Red Book 28e

Vaccine Administration

General Instructions For Vaccine Administration

Personnel administering vaccines should take appropriate precautions to minimize risk of spread of disease to or from patients. Hand hygiene should be used before and after each new patient contact. Gloves are not required when administering vaccines unless the health care professional has open hand lesions or will come into contact with potentially infectious body fluids. Syringes and needles must be sterile and disposable. To prevent inadvertent needlesticks or reuse, a needle should not be recapped after use, and disposable needles and syringes should be discarded promptly in puncture-proof, labeled containers placed in the room where the vaccine is administered. Changing needles between drawing a vaccine into a syringe and injecting it into the child is not necessary.

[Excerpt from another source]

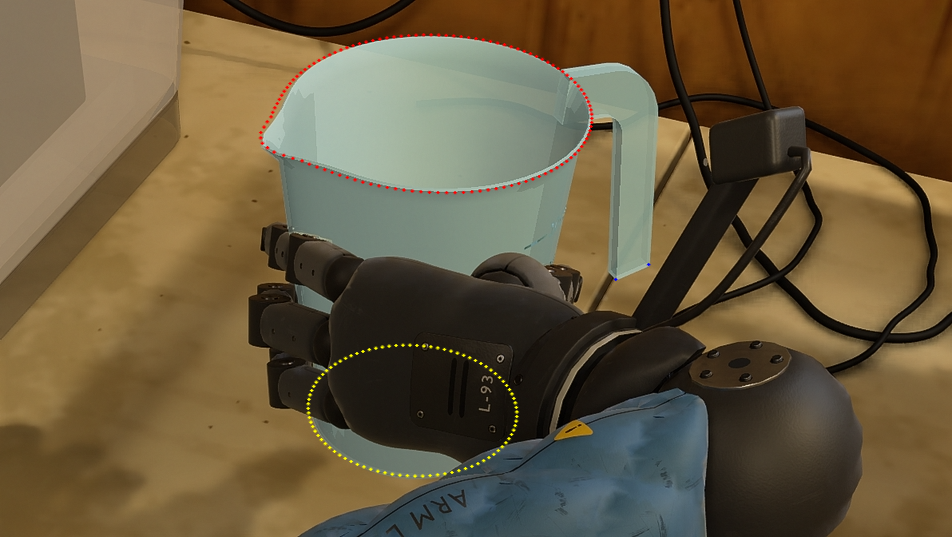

A patient should be restrained adequately if indicated before any injection. Different vaccines should not be mixed in the same syringe unless specifically licensed and labeled for such use.

Because of the rare possibility of a severe allergic reaction to a vaccine component, people administering vaccines or other biological products should be prepared to recognize and treat allergic reactions, including anaphylaxis (see Hypersensitivity Reactions After Immunization). Facilities and personnel should be available for treating immediate allergic reactions. This recommendation does not preclude administration of vaccines in school-based or other nonclinic settings.

Syncope may occur following immunization, particularly in adolescents and young adults. Personnel should be aware of presyncopal manifestations and take appropriate measures to prevent injuries if weakness, dizziness, or loss of consciousness occurs. The relatively rapid onset of syncope in most cases suggests that health care professionals should consider observing adolescents for 15 minutes after they are immunized. Having vaccine recipients sit or lie down for 15 minutes after immunization could avert many syncopal episodes and secondary injuries. If syncope develops, patients should be observed until symptoms resolve.1 Syncope following receipt of a vaccine is not a contraindication to subsequent doses.